The uncertainty of our times is no reason to be certain about hopelessness.

– Vandana Shiva

The two toughest challenges facing humankind at the beginning of the 21st century are climate change and peak oil. While climate change is well documented and very visible in the media, there is much less public awareness around the issue of peak oil. And yet, the imminent decline of fossil fuel availability that peak oil refers to may well prevent the economic and social stability that is essential if we are to mitigate the threats posed by climate change. Transition Initiatives, designed to achieve relocalization at the community level, currently represent one of the most promising ways of engaging people and communities in strengthening themselves against the effects of these two monumental challenges, resulting in a life that is more fulfilling, socially connected and resilient.

The End of the Age of Cheap Oil

The impact of burning fossil fuels on our climate is now obvious to all except a few die-hard skeptics.
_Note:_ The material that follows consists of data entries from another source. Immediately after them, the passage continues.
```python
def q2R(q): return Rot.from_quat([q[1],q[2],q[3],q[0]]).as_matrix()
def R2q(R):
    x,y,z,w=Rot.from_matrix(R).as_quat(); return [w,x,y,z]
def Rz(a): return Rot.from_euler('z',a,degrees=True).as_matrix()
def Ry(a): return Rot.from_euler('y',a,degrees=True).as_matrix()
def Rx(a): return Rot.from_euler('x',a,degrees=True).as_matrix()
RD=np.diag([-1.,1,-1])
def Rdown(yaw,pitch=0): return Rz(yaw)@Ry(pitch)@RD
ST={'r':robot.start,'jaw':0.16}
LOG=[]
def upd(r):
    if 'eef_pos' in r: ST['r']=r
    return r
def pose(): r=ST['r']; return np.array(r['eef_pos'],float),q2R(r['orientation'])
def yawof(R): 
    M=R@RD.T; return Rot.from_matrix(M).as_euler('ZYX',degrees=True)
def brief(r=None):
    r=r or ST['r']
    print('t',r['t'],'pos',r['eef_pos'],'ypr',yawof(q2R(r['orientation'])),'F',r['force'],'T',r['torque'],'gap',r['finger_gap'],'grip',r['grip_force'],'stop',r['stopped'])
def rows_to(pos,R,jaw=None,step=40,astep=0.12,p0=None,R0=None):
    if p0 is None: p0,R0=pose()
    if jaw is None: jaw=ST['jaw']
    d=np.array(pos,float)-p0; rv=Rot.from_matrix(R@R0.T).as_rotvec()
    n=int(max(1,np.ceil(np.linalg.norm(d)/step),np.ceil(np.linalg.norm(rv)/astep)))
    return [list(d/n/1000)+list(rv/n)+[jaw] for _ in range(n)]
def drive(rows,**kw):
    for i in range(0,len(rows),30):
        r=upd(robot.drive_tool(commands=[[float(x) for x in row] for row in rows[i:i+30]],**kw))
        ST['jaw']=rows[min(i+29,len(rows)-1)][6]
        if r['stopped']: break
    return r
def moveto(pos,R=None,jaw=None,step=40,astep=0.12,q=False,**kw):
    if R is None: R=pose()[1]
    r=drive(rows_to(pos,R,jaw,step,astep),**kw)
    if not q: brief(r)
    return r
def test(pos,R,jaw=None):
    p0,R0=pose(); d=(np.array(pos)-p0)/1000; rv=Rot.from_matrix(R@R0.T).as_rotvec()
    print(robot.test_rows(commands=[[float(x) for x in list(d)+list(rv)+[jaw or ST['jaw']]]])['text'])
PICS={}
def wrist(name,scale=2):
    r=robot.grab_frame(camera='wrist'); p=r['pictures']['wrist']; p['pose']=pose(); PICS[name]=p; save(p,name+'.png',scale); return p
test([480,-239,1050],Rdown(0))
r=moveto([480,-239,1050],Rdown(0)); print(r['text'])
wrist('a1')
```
Our streets are choked with cars. We are fed, clothed and warmed not by the produce of the land around us but by food, goods and fuel transported hundreds and or even thousands of miles—a system which is entirely dependent on abundant supplies of cheap oil. While a few optimists still talk about 10-20 years, a growing number of experts say cheap oil could be gone within just two or three years. With oil so deeply embedded in our way of life from transportation and food production to consumer products, the end the age of cheap oil will have a severe impact on the lifestyles we have become accustomed to.

Fifty years ago, the world was consuming 4 billion barrels of oil per year and the average discovery was around 30 billion. Today we consume 30 billion barrels per year and the discover rate is approaching 4 billion barrels of crude per year.” (Asia Times, May 4, 2005)

Why Transition Initiatives?

The Transition approach empowers communities to squarely face the challenges of peak oil and climate change, and to unleash the collective genius of their own people to find the answers to this momentous question:

For all those aspects of life that this community needs in order to sustain itself and thrive, how are we going to drastically reduce carbon emissions (in response to climate change), significantly rebuild resilience (in response to peak oil), and greatly strengthen our local economy (in response to economic instability)?

Transition Initiatives make no claim to have all the answers, but by building on the wisdom of the past and accessing the pool of ingenuity, skills and determination in our communities, the solutions can readily emerge. Now is the time for us to take stock and to start re-creating our future in ways that are not based on cheap, plentiful and polluting oil but on localized food, sustainable energy sources, resilient local economies and an enlivened sense of community well-being.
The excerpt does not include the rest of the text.